Friday 7 October 2011

John Wyndham, 'Consider Her Ways'

I stumbled across a reference to this 1956 SF oddity in the most unlikely place: the 'Lesbiana' book list of The Ladder, the newsletter/journal of the first American lesbian organisation, the Daughters of Bilitis. In the brief review in the February 1958 issue of The Ladder, 'Consider Her Ways' is described as 'one of the most delightful stories of feminine superiority ever written' and a 'feminist story', featuring 'a happy, well-integrated group of Lesbians'.

I can only imagine that the reviewer hadn't actually read the story, which hardly warrants such praise, and which I would describe as definitively anti-feminist. (It also features zero lesbian characters, so what was the reviewer thinking of?) Wyndham's novella is one of three included in a collection published by Ballantine in 1957, under the heading Sometime, Never. The other two novellas are 'Envoy Extraordinary' by William Golding, and 'Boy in Darkness' by Mervyn Peake. The Golding piece is an odd, intermittently comical tale, featuring Romans; the Peake story appears to be an outtake from his Gormenghast series; neither is what I would call 'science fiction', although both are being marketed as such here.

And so to the Wyndham. I have a soft spot for Wyndham, having loved both The Chrysalids  and The Day of the Triffids, but I have always found his gender politics to be problematic and 'Consider Her Ways' almost killed my affection for his very English, amusingly parochial, class-bound fantasies of apocalypse and futurity. The female narrator wakes up in an unfamiliar place and time, apparently having been transported into another, quite alien body. She finds herself as one among many 'Mothers', large, indolent women who are waited on hand and foot by some rather sinister Lilliputians and whose only function is to breed; the wider society consists only of women, but it is no feminist utopia. The Mothers are categorised as 'Class One' or 'Class Two' Mothers, depending on the 'grade' of babies they produce, and the society is rigidly hierarchical and regulated so that 'Mothers' serve only that reproductive function and the protagonist's expression of a desire to read is met by consternation and alarm. When she starts asking questions about 'the two human sexes' and attempts to escape her confinement, she is warned that she will be arrested for 'Reactionism'.

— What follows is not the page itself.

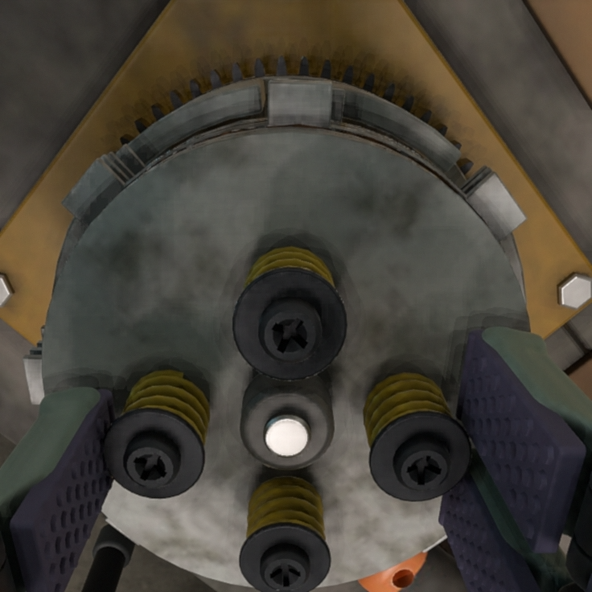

Ultimately, her experience of time travel is explained as a case of 'projected perception', brought on by some kind of South American hallucinogenic drug that she has been prescribed in her own time, and an elderly historian tells her the history of their society, in which all the men became sick and died in the course of one year. The dialogue between the historian and Jane (the protagonist) is used by Wyndham to offer a notably anti-feminist argument: whilst the historian offers a rather cartoonish 'feminist' reading of the mid-twentieth century ("there was probably, in the aggregate, more disappointment, disillusion, and dissatisfaction amongst women than there had ever been before..."), Jane interjects to dispute this view of her own time ("it wasn't like that. [...] It didn't feel a bit like the way you put it. I was in it. I know.") It is, asserts Jane, "the most curiously unrecognizable account of my world that I have ever heard - it's like something copied, but with all the proportions wrong." The historian, in turn, simply tells her that her response is due to her "conditioning" (a familiar 'false consciousness' argument).

The story ends with Jane taking a drug that will return her to her own time, and attempting to alter the course of history to ensure that the future world she has witnessed cannot possibly come about. It's certainly fascinating to read this story in conjunction with bona fide feminist utopias but its interest lies mainly in the way it provides a kind of counter-narrative to these, using a futuristic story as a way of warning against the perceived 'dangers' of feminism - and thereby exemplifying the peculiarly masculine anxieties of the postwar period.